Temos trabalhado com nossos fornecedores para entregar isso, e já vemos nas lojas do modelo geração 7 (G7), que é esse modelo aqui [estamos dentro duma nova loja, na Avenida Jornalista Roberto Marinho, no Campo Belo, em São Paulo], uma penetração maior de perecíveis. Em média, os perecíveis representam 45% das vendas totais; nas lojas G7, esse número já está em 51%. E é exatamente esse nosso objetivo, porque perecíveis traz recorrência, margem maior e venda melhor. 

Como está a questão da cisão do Éxito, que é um tema que os investidores têm olhado muito. Vocês tinham falado do primeiro tri do ano que vem, vai ser isso mesmo?

Sim. Estamos seguindo todo o processo exatamente como publicado. Acreditamos que é um movimento que beneficia muito nosso investidor na medida em que a soma das partes não estava sendo percebida pelo mercado e isso permite que os investidores tenham as duas ações e decida como operar. Todo o mercado tem concordado conosco que esse é o caminho certo para o negócio. 

Como você está vendo a precificação do GPA hoje na Bolsa?

Baratíssima…

Mas por que você acha que o mercado ainda não precificou todo esse trabalho que vocês estão fazendo? O que você acha que o mercado não está vendo?

Eu acho que o mercado não está errado. O Pão precisa entregar e ser visto entregando. E o mercado vai precificar à medida que isso ocorrer. Eu tenho tomado um cuidado muito grande de ser o mais transparente possível de como vai ser essa jornada. Tem muito trabalho a ser feito. Trabalho de reconquista, com nossos fornecedores, a reconexão com o cliente premium, todo o investimento no modelo G7 que estamos fazendo, a expansão da proximidade.

O que queremos fazer cada vez mais é mostrar pro mercado como está esse progresso, sem vender uma ideia mais fácil do que ela realmente é e criar uma expectativa de que vai ser um turnaround de curtíssimo prazo. 

Agora, se eu fosse investidor é exatamente o momento de entrar. Porque os ativos estão muito baratos, ele não corresponde com valuation, com valor da marca, com todos os ativos que temos. Mas eu entendo que o Pão precisa entregar e não só a gente falar da entrega. 

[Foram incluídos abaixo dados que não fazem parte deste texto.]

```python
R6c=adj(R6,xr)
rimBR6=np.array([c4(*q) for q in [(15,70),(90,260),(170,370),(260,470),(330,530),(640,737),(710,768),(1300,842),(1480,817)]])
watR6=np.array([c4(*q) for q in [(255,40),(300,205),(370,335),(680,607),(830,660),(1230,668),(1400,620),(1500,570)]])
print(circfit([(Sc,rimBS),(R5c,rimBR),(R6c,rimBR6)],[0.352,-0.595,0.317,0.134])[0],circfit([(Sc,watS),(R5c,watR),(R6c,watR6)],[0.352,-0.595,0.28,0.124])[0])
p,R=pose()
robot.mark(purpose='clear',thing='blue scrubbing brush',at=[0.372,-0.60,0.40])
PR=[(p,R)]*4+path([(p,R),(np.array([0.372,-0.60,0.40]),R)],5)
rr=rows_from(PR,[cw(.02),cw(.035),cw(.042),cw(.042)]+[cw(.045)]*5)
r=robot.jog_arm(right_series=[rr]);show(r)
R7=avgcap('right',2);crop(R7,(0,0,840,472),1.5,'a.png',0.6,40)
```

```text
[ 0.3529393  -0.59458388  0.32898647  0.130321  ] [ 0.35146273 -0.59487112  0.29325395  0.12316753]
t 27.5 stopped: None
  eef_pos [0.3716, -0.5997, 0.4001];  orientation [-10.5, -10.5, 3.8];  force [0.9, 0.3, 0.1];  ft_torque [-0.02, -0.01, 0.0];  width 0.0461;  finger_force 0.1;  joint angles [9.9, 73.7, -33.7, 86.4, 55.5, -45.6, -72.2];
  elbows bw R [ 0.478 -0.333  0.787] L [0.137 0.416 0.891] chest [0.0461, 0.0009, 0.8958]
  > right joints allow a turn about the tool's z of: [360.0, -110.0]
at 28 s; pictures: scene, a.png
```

Vocês têm passado algum guidance para o mercado nessa parte da rentabilidade?

Não. Não temos passado guidance, ainda não é o momento. Mas acreditamos que a prioridade zero é voltar a crescer acima da inflação e voltar à rentabilidade anual acima do que historicamente a gente vem fazendo nos últimos cinco, seis anos. Acreditamos que o Pão tem a vocação para ter uma rentabilidade referência no mercado, mas para isso tem muito trabalho a ser feito. Achamos que a venda vai vir mais rápido. E a gente tem que continuar a trabalhar para a rentabilidade vir de forma consistente, e isso vai vir através do trabalho com fornecedores e de um trabalho de redução de quebras.

Só este ano, já vamos reduzir o percentual de quebra em pelo menos 1 ponto percentual. Hoje, ele é um valor acima da taxa de mercado. O primeiro passo do plano é levar ele para a média do mercado e, em 2024, levar ele para abaixo do mercado. Achamos que só com esse exercício vamos ter um ganho de 1,5 ponto de margem bruta comparado aos últimos anos.